Although ICA is the gold standard for the diagnosis of CAD, it is not risk-free, and the costs are considerable. Most of the related complications are mild, but even in the absence of severe CAD, critical complications may also occur. So, the non-invasive investigation may be the most convenient method for the detection of intermediate lesions [26]. Integrating CAD-RADS-guided recommendations into clinical practice may help to reduce much-referral for ICA and encourage further appropriate follow-up care for patients undergoing a diagnostic workup of CAD. This is very important in stable patients with intermediate lesions (CAD-RADS 3) as we identified high rates of early ICA in these patients soon after CCTA and likely before adequate trials of medical therapy.

Using the ROC curve, all the reviewers in this study strongly agreed that the optimal cutoff value of CAD-RADS for predicting patients with significant CAD was < CAD-RADS 3. This cutoff value was associated with 100% sensitivity.
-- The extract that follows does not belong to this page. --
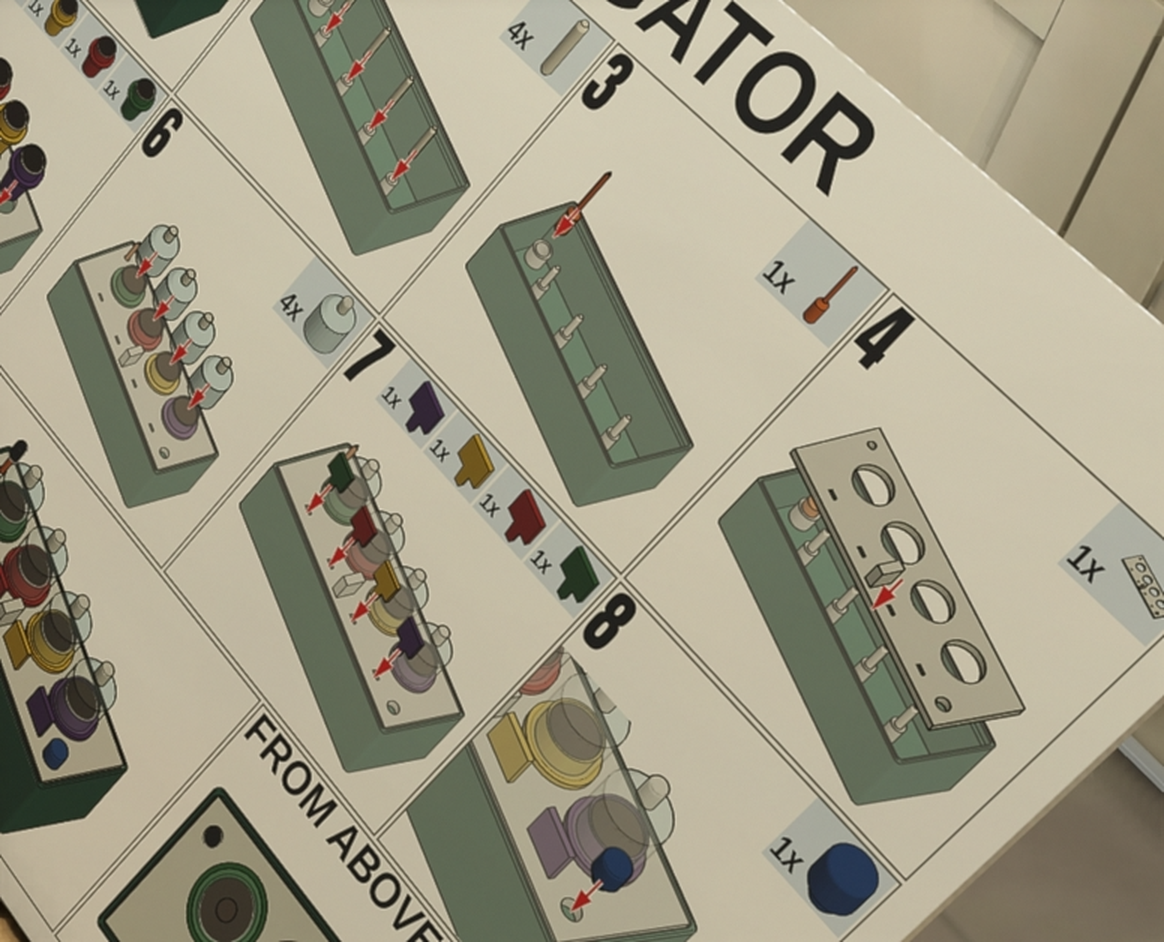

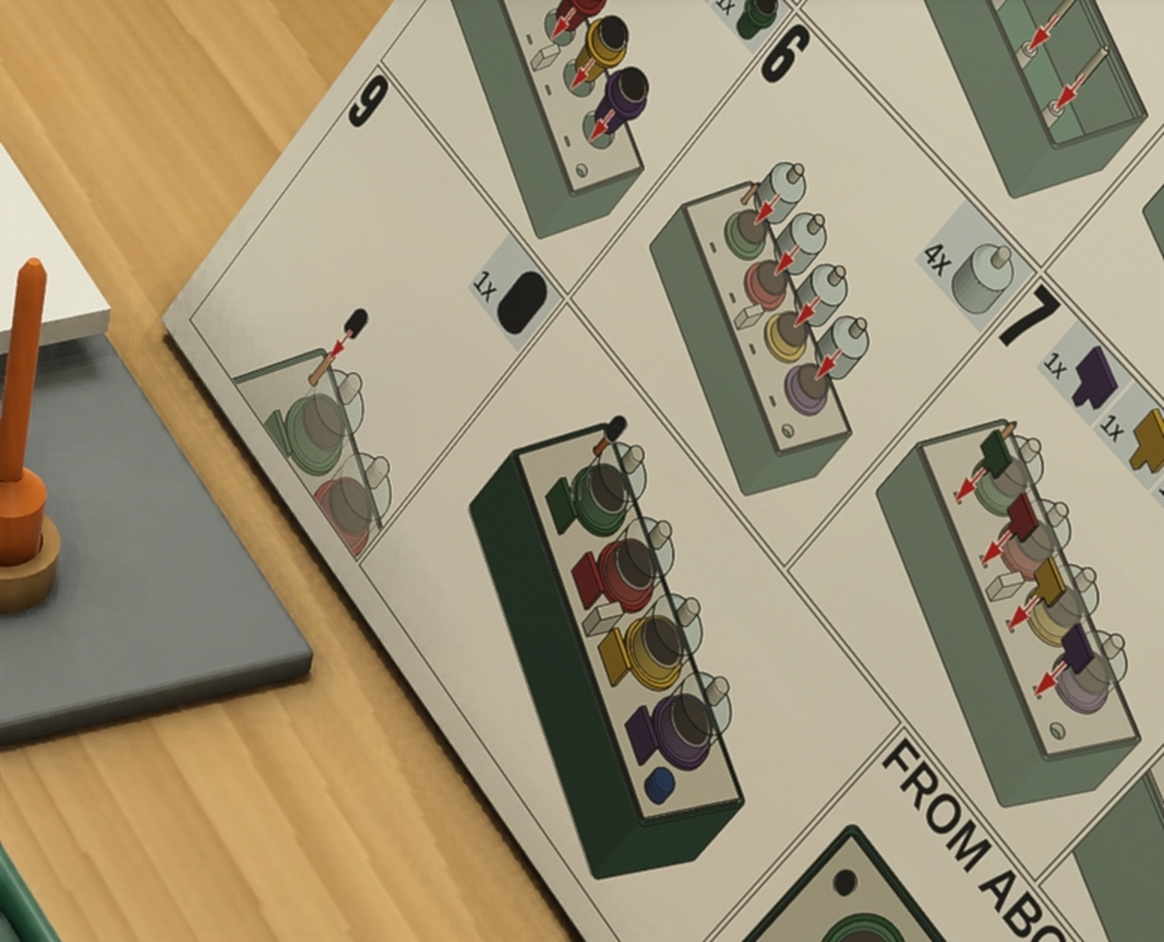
However, we were not capable of comparing our cutoff value as no available previous studies provided cutoff value for the CAD-RADS. Thus, we recommend further similar studies with a larger population to confirm or refute our cutoff value.

Finally, based on our findings, and in keeping with reports of previous authors, the CAD-RADS classification is considered a categorized reporting of CCTA findings with several advantages. Therefore, we strongly encourage the incorporation of CAD-RADS into CCTA reports. Nevertheless, the CAD-RADS still has drawbacks as some essential data are not listed in the assignment of CAD-RADS categories (e.g., myocardial CT perfusion and fractional flow reserve, non-coronary cardiac and extra-cardiac CT findings and interaction with other established reporting tools, Agatston calcium score, pretest probability, and coronary artery anomalies). Therefore, the CAD-RADS needs further modification to become accurate, useful, and comprehensive of all relevant descriptors and definitions. Future large longitudinal studies on the long-term clinical outcomes are still required to show the added value of these data to CAD-RADS classification and the concepts of referring clinicians on this reporting system.

There were some limitations to the study. First, this study was performed in a single center. Therefore, confirmation by larger multi-center studies is required. Second, the higher prevalence of significant CAD in our study might be a potential selection bias which could affect the calculation of sensitivity and specificity. Third, all CCTA examinations were analyzed by experienced reviewers; this is potentially affecting diagnostic performance. Thus, further studies about the performance of this reporting system when applied by non-experienced reviewers are needed. However, we observed that the reproducibility of this reporting system was high. Fourth, a CAD-RADS management protocol was provided to referring consultants before initiating the study. This could have biased their decision on how patients should be managed. Fifth, the exclusion of patients who were classified as CAD-RADS N from the study may represent a source of bias. Sixth, our study has a high number of CAD-RADS modifiers. The interpretation of CCTA in patients with previously known CAD needs high experience, especially in the intermediate lesions and in-stent restenosis that may be overestimated. However, all reviewers in our study had high experience. Finally, the CAD-RADS is still uncommon and unfamiliar by many clinicians and is still under modification.

The CAD-RADS is valuable for improving CCTA structural reports with high diagnostic accuracy and high reproducibility, and very helpful for referring consultants for clinical decision-making.